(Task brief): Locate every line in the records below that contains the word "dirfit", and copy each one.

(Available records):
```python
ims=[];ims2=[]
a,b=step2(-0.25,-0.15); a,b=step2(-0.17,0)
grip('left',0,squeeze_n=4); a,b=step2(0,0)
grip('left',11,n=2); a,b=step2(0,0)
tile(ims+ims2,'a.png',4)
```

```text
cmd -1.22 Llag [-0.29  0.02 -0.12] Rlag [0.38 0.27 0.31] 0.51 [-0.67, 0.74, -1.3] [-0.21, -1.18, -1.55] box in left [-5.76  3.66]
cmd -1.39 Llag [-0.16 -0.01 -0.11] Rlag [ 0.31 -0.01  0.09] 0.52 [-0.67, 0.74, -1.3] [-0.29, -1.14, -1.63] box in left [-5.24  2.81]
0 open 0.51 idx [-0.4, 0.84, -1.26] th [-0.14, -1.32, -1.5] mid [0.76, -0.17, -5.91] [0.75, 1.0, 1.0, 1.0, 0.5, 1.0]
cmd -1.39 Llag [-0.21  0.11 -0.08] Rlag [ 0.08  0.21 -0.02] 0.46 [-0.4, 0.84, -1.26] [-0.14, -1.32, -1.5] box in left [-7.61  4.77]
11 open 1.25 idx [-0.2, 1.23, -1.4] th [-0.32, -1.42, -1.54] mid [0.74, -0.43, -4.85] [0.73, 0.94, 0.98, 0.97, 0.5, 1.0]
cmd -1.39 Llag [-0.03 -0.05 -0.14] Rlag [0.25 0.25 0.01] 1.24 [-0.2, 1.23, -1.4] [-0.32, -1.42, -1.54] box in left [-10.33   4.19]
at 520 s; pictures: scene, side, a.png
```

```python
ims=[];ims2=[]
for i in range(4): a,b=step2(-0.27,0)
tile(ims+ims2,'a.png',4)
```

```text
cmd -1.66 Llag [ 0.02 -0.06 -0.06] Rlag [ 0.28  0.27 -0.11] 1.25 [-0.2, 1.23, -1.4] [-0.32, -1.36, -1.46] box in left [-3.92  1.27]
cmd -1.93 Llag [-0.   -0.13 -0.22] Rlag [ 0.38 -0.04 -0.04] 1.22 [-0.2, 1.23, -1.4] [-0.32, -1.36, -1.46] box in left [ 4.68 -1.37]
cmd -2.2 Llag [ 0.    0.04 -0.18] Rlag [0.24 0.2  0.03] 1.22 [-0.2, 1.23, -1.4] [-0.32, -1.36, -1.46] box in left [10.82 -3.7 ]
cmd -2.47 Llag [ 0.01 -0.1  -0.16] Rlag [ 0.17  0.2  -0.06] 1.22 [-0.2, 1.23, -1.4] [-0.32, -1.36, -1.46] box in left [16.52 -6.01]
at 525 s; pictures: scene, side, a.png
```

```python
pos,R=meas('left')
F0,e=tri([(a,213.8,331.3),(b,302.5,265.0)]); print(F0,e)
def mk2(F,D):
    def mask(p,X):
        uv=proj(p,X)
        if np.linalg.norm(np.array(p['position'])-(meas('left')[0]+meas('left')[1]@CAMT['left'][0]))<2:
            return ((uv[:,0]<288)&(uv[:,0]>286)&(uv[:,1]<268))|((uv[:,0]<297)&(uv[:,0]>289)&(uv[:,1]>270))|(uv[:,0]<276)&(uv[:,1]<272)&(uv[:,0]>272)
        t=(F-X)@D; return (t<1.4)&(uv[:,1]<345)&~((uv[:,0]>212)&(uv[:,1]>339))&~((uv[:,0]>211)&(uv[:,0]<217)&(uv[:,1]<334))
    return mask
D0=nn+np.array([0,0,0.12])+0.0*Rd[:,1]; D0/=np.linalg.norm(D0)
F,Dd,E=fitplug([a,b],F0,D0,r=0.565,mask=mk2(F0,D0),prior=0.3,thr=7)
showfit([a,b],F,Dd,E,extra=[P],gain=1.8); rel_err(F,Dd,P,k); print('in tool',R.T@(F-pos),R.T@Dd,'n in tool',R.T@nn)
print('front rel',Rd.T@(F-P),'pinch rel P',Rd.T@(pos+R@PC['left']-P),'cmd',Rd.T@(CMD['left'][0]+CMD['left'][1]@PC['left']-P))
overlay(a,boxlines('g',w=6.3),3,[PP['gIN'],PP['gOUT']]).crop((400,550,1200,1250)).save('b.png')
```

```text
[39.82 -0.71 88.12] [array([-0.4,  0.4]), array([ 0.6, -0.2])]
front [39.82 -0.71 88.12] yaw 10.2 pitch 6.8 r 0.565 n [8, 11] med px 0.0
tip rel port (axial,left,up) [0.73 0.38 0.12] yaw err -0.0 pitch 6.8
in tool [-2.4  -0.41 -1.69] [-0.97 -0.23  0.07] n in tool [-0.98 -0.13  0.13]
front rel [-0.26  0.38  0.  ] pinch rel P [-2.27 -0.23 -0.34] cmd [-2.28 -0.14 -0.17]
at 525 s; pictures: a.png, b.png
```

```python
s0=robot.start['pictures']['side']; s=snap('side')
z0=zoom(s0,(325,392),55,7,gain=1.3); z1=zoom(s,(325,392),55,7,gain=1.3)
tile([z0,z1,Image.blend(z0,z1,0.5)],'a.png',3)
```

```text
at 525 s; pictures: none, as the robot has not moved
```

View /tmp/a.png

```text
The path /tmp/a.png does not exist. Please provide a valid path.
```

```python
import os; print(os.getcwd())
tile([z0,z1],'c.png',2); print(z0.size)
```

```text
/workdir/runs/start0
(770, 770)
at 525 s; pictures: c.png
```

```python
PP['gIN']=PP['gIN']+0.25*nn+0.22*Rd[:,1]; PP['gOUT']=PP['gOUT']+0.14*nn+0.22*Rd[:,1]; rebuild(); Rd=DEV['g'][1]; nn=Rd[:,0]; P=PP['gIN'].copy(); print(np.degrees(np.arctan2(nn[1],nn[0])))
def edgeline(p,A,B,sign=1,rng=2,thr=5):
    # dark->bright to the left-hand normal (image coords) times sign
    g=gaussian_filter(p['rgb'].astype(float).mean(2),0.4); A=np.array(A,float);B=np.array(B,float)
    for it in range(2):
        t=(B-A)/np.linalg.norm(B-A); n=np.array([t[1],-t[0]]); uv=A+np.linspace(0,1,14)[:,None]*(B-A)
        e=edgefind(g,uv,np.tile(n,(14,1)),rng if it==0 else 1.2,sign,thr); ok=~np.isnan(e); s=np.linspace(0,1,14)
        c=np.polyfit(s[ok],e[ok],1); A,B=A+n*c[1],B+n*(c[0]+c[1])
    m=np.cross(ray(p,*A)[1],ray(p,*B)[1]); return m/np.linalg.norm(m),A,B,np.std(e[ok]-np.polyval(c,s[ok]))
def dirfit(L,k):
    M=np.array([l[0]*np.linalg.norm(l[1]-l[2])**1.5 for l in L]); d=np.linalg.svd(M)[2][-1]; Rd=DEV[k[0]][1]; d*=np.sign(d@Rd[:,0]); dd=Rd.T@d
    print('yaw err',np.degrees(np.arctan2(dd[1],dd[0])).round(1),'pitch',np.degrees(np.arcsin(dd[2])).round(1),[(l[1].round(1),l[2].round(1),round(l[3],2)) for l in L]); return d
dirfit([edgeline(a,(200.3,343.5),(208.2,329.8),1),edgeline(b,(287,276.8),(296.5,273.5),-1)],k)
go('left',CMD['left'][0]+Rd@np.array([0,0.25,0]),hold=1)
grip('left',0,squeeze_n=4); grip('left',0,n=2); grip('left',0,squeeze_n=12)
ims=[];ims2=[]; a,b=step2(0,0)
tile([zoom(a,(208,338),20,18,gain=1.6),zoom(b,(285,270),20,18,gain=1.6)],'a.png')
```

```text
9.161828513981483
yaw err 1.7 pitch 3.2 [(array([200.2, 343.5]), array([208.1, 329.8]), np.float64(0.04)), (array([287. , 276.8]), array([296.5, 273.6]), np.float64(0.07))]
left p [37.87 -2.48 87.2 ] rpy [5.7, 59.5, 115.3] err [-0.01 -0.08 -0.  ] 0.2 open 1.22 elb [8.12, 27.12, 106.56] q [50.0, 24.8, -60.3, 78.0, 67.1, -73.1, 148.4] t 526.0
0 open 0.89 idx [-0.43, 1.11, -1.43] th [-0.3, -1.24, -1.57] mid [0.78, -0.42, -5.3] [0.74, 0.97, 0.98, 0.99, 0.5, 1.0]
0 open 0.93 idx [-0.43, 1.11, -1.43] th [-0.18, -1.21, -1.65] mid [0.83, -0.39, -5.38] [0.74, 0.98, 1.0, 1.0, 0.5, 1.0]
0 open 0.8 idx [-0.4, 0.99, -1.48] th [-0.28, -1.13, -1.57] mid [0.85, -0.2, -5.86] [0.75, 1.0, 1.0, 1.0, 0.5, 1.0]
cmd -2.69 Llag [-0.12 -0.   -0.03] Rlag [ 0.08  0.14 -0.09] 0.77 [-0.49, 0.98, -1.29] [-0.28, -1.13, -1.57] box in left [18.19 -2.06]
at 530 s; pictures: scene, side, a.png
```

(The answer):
def dirfit(L,k):
dirfit([edgeline(a,(200.3,343.5),(208.2,329.8),1),edgeline(b,(287,276.8),(296.5,273.5),-1)],k)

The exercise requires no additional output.